Двенадцать сестёр
Слетелись и сели ко мне на кровать.
У каждой колючий взор,
Железные жилы, звериная стать.
Гундосят, глядят в упор,
Желают без шуму меня сожрать.
Огнея печью полыхает,
Мне клещи вдавливает в лоб.
Поднявшись, пламя не стихает,
Но вызывает лишь озноб.
Трясея берёт за плечи,
Трясёт, как ребёнка сердитая мать.
Пугая, что покалечит,
Велит мне прилежно зубами стучать.
Ледея мига поджидает.
Повязку превращает в лёд –
И холод лоб мой обжигает,
Но жар на убыль не идёт.
Гнетея сознание сжала в кулак,
И мир безразлично блестит,
Как старый потёртый пятак,
Вдруг выпавший из безвольной горсти.
Грудея когтями скребётся в душу,
На грудь навалившись кабаньей массой.
И кашель – чаще, и голос – глуше,
Как будто где микрофон сломался.
Совой безумной ухая,
Жужжа осенней мухою,
Глухея дует в уши,
Чтоб сунуть в них беруши.
Ломее нет равных в жестокости:
То ломом колотит-терзает,
То тянет сестрицу на тонкости:
Иголками кости пронзает.
Пухлея под кожу инъекции колет,
Покорную мёртвой водой упокоит.
И думает, молча утопнуть должна я,
А если поднимут со дна – не узнают.
Желтея ей вторит: втирает мне в кожу
Какую-то серную краску.
И в зеркало тычет: мол, зыркни на рожу!
Лицо – как посмертная маска.
Корчея суставы мои сгибает и разгибает,
Нашёптывая свой заговор высохшими губами.

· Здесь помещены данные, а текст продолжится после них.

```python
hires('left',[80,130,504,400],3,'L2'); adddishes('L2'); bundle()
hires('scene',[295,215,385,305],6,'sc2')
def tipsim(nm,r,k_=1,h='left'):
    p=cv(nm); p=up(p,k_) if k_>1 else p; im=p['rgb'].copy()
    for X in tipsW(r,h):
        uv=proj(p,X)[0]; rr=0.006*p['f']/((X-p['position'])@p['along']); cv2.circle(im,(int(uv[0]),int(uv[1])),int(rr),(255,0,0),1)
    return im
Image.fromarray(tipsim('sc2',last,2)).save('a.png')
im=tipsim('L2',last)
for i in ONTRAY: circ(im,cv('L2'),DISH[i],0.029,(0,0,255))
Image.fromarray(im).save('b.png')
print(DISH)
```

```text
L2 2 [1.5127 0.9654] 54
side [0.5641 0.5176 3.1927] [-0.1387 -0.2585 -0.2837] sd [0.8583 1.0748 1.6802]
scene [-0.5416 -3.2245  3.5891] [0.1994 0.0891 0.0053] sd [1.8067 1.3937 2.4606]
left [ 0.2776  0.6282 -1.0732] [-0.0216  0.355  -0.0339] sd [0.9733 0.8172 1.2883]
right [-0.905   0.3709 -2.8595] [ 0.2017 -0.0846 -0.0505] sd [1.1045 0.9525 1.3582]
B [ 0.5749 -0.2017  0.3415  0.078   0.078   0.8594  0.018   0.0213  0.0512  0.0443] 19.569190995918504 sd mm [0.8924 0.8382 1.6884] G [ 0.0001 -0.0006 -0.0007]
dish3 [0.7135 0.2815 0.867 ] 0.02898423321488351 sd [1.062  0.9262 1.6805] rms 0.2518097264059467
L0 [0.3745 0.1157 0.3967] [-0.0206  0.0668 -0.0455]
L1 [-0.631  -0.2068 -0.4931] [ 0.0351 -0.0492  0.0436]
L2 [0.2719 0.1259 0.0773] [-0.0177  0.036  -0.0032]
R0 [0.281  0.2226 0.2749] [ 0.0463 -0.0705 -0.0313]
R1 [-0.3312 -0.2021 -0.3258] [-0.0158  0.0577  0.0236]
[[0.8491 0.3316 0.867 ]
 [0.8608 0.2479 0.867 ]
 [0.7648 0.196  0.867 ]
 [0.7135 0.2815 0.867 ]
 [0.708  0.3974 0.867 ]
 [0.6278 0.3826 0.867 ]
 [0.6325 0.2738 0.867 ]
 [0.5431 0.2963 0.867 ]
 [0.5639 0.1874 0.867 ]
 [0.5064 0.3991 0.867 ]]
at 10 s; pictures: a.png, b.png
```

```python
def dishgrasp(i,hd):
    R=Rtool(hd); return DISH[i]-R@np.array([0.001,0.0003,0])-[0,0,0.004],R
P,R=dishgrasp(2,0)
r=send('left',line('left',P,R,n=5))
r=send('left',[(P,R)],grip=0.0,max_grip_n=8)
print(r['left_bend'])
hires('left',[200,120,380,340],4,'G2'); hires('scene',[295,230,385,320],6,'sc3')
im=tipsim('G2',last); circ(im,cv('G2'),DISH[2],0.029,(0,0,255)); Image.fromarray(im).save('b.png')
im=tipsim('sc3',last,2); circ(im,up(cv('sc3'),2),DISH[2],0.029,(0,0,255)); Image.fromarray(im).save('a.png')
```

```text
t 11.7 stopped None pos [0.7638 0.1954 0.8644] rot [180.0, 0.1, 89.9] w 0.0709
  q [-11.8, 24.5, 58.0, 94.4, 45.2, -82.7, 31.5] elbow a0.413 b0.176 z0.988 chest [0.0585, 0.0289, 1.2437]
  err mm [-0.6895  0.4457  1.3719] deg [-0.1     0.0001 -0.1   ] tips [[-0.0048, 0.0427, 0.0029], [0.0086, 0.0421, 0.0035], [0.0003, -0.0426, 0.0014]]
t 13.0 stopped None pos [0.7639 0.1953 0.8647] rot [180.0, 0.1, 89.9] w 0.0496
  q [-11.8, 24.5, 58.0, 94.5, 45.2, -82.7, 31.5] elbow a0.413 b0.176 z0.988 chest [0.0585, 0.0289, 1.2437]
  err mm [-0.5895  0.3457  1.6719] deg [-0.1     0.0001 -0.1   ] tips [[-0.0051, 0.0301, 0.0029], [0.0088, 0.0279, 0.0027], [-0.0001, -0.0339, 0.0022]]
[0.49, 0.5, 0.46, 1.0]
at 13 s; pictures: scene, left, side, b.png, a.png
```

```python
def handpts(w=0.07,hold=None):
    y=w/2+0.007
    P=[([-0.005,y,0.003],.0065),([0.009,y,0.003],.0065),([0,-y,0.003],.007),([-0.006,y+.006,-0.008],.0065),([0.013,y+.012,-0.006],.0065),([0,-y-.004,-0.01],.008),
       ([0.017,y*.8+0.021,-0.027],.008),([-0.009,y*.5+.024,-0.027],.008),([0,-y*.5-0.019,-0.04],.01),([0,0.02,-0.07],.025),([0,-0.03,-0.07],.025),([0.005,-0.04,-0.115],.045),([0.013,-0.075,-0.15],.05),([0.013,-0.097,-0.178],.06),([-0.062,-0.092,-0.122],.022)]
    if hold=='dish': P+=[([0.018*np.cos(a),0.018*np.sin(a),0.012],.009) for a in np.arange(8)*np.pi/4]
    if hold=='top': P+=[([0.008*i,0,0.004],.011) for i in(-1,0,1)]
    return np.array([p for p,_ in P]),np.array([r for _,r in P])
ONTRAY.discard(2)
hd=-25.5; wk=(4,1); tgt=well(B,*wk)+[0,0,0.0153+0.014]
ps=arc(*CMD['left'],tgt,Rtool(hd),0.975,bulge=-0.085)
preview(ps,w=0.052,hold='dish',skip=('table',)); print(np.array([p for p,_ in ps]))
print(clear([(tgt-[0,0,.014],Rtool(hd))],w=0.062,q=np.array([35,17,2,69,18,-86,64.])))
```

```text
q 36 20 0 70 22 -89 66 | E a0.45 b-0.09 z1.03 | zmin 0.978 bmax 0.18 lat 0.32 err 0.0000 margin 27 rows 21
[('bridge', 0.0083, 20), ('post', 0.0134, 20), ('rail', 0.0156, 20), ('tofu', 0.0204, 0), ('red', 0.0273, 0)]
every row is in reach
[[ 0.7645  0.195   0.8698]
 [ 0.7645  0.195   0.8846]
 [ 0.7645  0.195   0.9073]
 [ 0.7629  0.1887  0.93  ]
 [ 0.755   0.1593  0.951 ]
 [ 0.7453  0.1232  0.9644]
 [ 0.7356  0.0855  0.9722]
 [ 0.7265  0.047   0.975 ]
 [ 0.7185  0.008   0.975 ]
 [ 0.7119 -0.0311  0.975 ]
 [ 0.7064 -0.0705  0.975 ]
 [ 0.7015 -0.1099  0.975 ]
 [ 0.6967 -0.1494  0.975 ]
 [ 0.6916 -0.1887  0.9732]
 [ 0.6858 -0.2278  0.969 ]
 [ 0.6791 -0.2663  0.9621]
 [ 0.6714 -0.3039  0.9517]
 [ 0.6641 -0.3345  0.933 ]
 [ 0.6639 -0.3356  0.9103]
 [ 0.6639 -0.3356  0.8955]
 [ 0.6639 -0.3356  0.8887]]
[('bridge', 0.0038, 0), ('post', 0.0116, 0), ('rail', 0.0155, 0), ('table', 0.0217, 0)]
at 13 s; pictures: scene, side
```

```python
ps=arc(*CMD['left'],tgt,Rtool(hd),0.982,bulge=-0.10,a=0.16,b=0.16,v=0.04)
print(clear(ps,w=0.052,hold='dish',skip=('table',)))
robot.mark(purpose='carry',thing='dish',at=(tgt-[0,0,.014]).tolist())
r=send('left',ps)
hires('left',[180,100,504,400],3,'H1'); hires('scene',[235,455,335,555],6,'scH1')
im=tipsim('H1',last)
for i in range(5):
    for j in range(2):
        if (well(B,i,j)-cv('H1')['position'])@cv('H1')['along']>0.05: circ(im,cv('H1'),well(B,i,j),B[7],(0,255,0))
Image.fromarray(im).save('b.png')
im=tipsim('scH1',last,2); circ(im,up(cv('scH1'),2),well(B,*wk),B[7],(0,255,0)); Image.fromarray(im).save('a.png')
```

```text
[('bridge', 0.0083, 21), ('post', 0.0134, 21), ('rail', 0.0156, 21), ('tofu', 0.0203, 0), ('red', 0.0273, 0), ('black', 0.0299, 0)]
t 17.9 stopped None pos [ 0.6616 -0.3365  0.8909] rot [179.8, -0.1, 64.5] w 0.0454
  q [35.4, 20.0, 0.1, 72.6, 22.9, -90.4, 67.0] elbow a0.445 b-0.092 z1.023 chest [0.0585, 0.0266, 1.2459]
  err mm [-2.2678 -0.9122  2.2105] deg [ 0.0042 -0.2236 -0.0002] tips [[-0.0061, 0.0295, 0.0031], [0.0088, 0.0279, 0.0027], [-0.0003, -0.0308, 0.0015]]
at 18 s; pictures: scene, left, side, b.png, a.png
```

Меня заставляет метаться по простыне
То руганью, то разгульной игрой теней.
Глядея в глаза мне вставляет спички,
Которую ночь мне спать не даёт.
Бессвязно болтает по стариковской привычке,
Фальшиво поёт, раззявив беззубый рот.
Невея нависла, едва различима.
В ней нет человеческого, нелюдима.
И круглые сутки не гасит прожекторы глаз,
Готовая стать палачом, лишь услышит приказ.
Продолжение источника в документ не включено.